Neste contexto, Paulo de Morais chegou a classificar Naulila Diogo Graça como “a nova princesa de Angola”, numa comparação com a empresária Isabel dos Santos, filha de Eduardo dos Santos, conhecida como a “princesa de Angola” e visada no processo “Luanda Leaks”.
Na expressão dos visados, Morais estaria com isto a qualificar a conduta pessoal e profissional de Naulila como “próxima ou similar” à de Isabel dos Santos, “a qual se encontra a ser visada na comunicação social e na opinião pública por factos de natureza criminal”.
As observações de Paulo de Morais que deram origem ao processo “vestidos de noiva” centram-se em janeiro de 2020, numa rede social e num canal televisivo, sendo posteriormente reafirmadas, apesar dos pedidos dos queixosos para que se retratasse.
O dirigente da Frente Cívica portuguesa reafirmou na sua página oficial da rede Facebook: “Os factos que revelo nestas comunicações que tenho feito sobre o assunto são objetivos, comprováveis. As opiniões que eu emito sobre esses factos, emito-as no uso de um direito constitucional, que é o meu direito de liberdade de expressão. Não altero, retiro ou acrescento nada ao que disse”.
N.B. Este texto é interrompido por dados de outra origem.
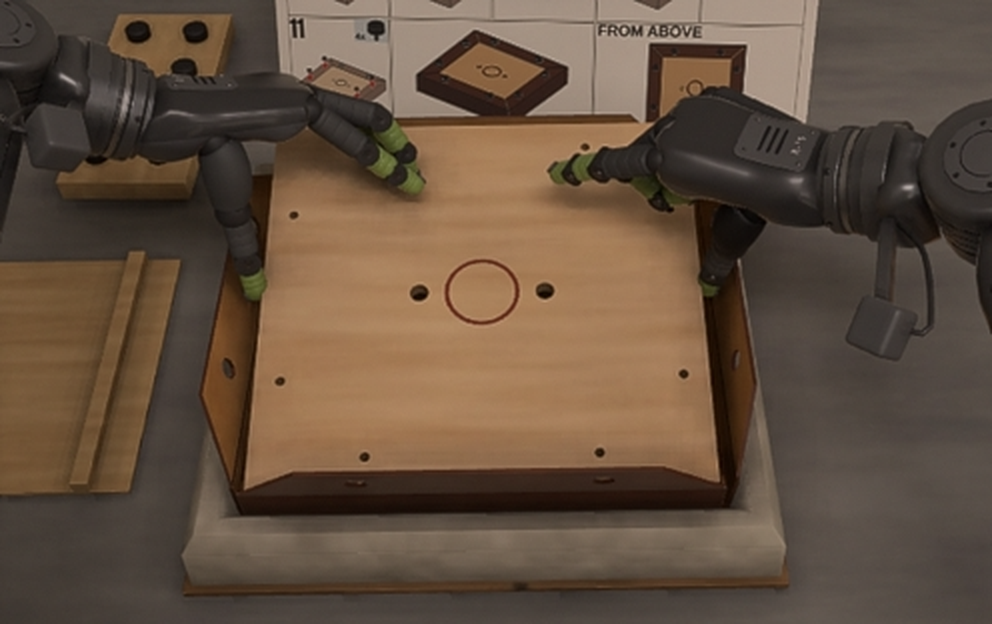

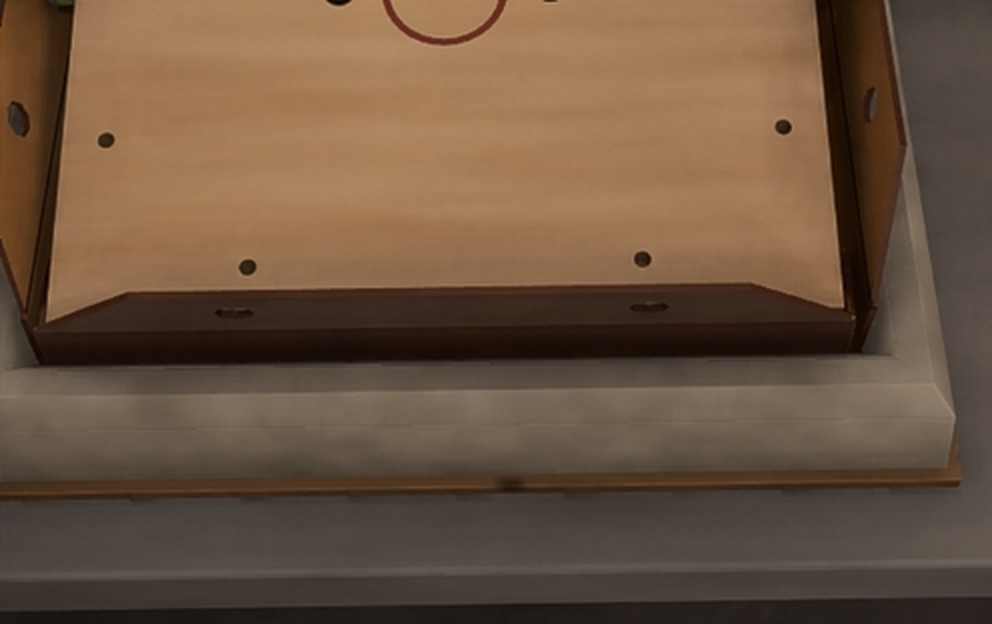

Mais tarde, em declarações à DW Português, disse: “Num país em que há gente a morrer na rua de fome e de doença, um país que tem das maiores taxas de mortalidade infantil do mundo, um dos países que tem das mais baixas esperanças de vida à nascença do mundo, o vice-presidente do país gastar no vestido da filha, no seu casamento, cerca de 200 mil dólares (…), acho isto uma agressividade, eu acho isto até um selvajaria relativamente a um povo que o vice-presidente do seu país tem que respeitar”.
Em Março de 2021, o Departamento de Investigação e Ação Penal (DIAP) do Porto acompanhou a acusação particular, na qual é exigida ao dirigente da Frente Cívica portuguesa uma indemnização de 750 mil euros. E Morais requereu a instrução do processo agora em curso.
Além de líder da Frente Cívica, Paulo de Morais é professor universitário, cofundador da Transparência e Integridade (TIAC), antigo candidato à Presidência da República portuguesa e vice-presidência da Câmara do Porto de 2002 a 2005.
Dois representantes do Estado angolano presenciaram hoje o debate instrutório.
A decisão instrutória deverá ser comunicada às partes no dia 16, segundo a juíza de instrução.